Worked construction for years. Went from volunteer to laborer to straw boss and trainer before the company went belly up. Kept at it, got hurt, then couldn’t go back to it anymore. I’ve been laid off for the dumbest of reasons. Boss got caught by his wife philandering and lost his company during the divorce. Company fired all employees because the boss got caught dealing drugs on company property. Company building didn’t keep up with its maintenance, went out of code, cost more to get it fixed than it was worth, so fire everybody and move upper management to home office. Left just before one company went under, wherein over 60% of the workforce got fired for testing positive for drugs on the job (in a job where random drug tests were, in writing, routine and mandatory).

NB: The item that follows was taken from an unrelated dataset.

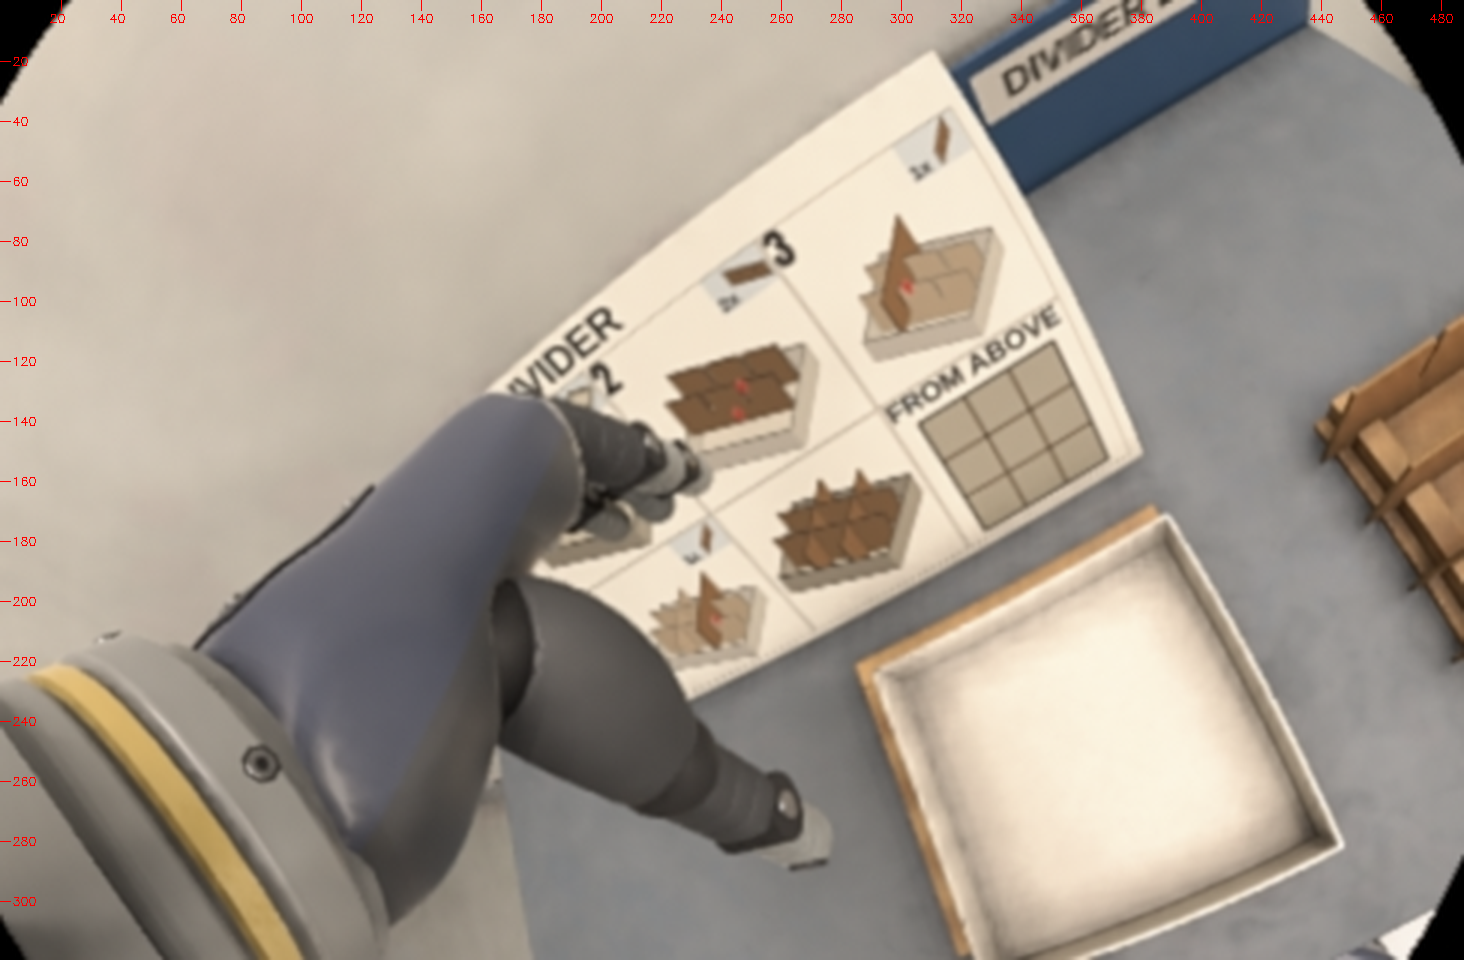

I’ve seen nepotism gone rampant, cronyism, sleep-your-way-up the chain, backstabbing, backroom politicking, betrayal, teenage angst that had no place in a forty-year-old’s body, out-and-out lying to the government, and more. But none of that holds a candle to working for the state.
State employees come in two flavors, and only two. Competent and incompetent. The former are all too few, invariably overworked, indubitably unappreciated, and absolutely essential for the continued operation of their area. The latter are varied, though all of a piece. The lazy. The utterly useless. The delusional. The petty tyrant, The boss’s kid.
The place I worked in, it rewarded laziness and passing the buck. If you could get someone else to do it, you did and got rewarded for it. If you could make yourself look good without doing anything at all, better. The disgust is what drove me out. If you so much as pointed out even the little, minor ways to make things suck less, you’d get singled out for causing problems for everybody else.
Where I’m at now, I use barely any of what my education was supposed to prepare me for. The official education anyway. What grandad taught me, what my uncles taught me, that stuff mattered more. Hard work, self discipline, honesty, diligence, time management, basic mathematics, self awareness, and good judgement. That sort of thing should be the foundation of any professional, be they cook or colonel.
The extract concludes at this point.